Our posse now approached like a wolf pack in our beautiful bathing suits—mine was white with green leaves interspersed with stunningly red ladybugs—our towels over our shoulders, threatening to create a ruckus of splashing and screaming.

Since he'd become old and infirm, Cousin Chanler had been living in the red ranch house on his estate, while his mother's mansion remained uninhabited. Only once, before he moved out of it, had I seen the mansion's four square rooms on the ground floor, with their handsome French doors; twenty-foot-high ceilings; gigantic, threadbare Oriental rugs; and ornate marble mantelpieces. While it was small in comparison to Rokeby, it was cozier.

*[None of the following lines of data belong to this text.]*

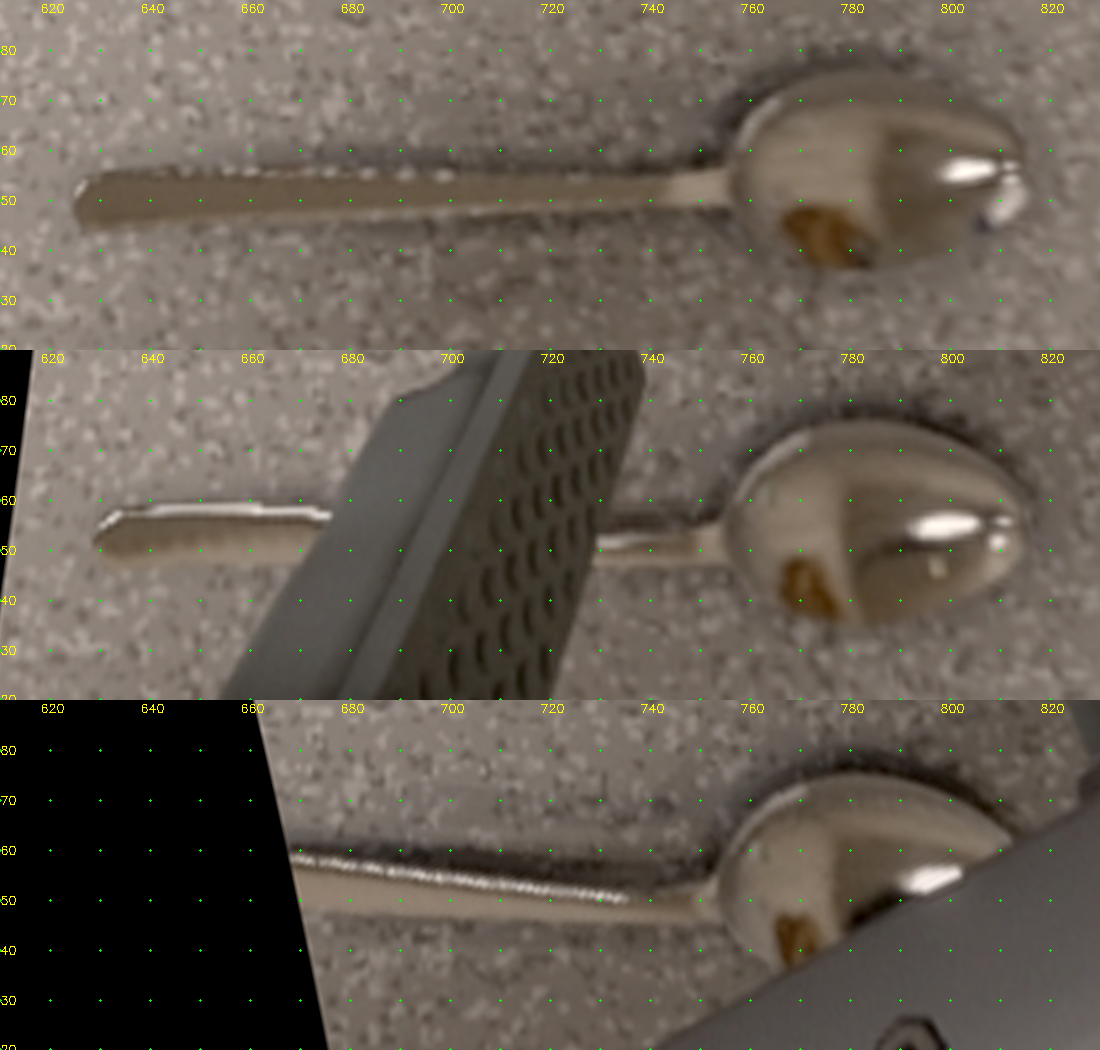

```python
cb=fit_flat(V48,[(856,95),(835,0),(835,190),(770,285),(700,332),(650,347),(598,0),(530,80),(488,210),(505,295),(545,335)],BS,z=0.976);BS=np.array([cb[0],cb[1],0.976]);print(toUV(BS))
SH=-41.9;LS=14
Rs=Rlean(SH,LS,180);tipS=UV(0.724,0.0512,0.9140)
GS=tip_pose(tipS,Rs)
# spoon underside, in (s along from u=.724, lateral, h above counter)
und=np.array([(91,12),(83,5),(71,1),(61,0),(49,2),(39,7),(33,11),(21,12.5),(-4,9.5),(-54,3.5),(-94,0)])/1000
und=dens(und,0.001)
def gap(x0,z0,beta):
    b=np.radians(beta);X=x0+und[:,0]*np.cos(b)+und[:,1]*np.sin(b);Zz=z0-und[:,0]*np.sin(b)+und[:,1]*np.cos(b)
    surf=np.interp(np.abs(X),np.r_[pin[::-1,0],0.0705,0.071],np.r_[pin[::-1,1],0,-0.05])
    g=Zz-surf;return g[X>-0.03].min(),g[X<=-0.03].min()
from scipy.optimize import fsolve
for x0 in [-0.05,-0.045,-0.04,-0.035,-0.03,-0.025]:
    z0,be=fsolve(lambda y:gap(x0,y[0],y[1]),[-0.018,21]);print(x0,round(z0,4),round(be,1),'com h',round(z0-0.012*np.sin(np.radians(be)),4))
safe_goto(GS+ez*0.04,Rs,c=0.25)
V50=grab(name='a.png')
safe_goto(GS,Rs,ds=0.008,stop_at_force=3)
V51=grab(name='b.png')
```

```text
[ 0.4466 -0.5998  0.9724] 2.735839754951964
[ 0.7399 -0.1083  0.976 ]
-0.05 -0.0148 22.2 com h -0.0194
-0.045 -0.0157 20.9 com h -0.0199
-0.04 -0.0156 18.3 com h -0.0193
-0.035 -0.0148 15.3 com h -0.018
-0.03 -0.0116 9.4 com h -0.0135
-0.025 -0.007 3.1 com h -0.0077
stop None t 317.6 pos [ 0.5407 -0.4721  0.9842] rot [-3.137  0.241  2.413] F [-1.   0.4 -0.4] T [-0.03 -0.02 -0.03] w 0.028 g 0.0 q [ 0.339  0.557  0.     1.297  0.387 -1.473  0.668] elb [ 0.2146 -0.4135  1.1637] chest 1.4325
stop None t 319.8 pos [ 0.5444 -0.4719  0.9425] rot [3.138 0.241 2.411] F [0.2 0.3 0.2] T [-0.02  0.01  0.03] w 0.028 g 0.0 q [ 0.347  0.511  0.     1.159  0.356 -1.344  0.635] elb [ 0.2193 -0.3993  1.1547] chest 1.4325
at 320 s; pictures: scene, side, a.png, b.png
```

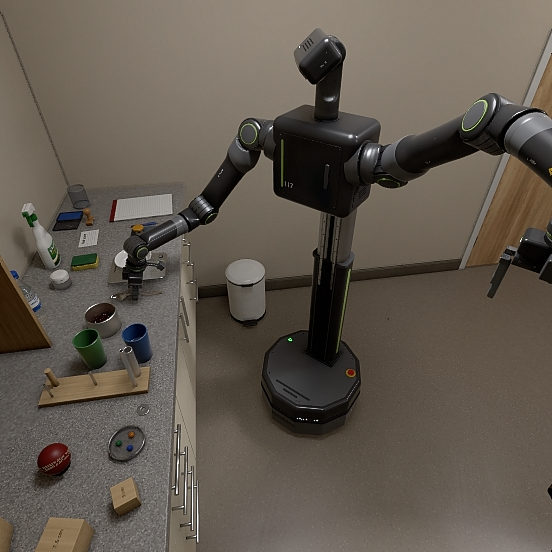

Cousin Chanler now started to pull himself up on his walker to properly greet our posse. We were frequently reminded to be polite or we wouldn't be allowed to come swim there anymore. During our patient ritual of shaking hands and repeating our names, he grunted approval with a wet streak of drool in the crack of each corner of his mouth. By the time we had thrown down our towels and were running for the water like animals fleeing a forest fire, he had the boxy camera pressed against his focused journalist's eye.

Within minutes, we were all screaming in terror of the “shark” in the pool. Ben's idea of fun was to swim under us, grab us by the legs, and pull us down. We screamed, swallowed the chlorinated water, and struggled to the surface to catch our breath, panicked as much by our unfazed chaperones as by Ben's strong hands.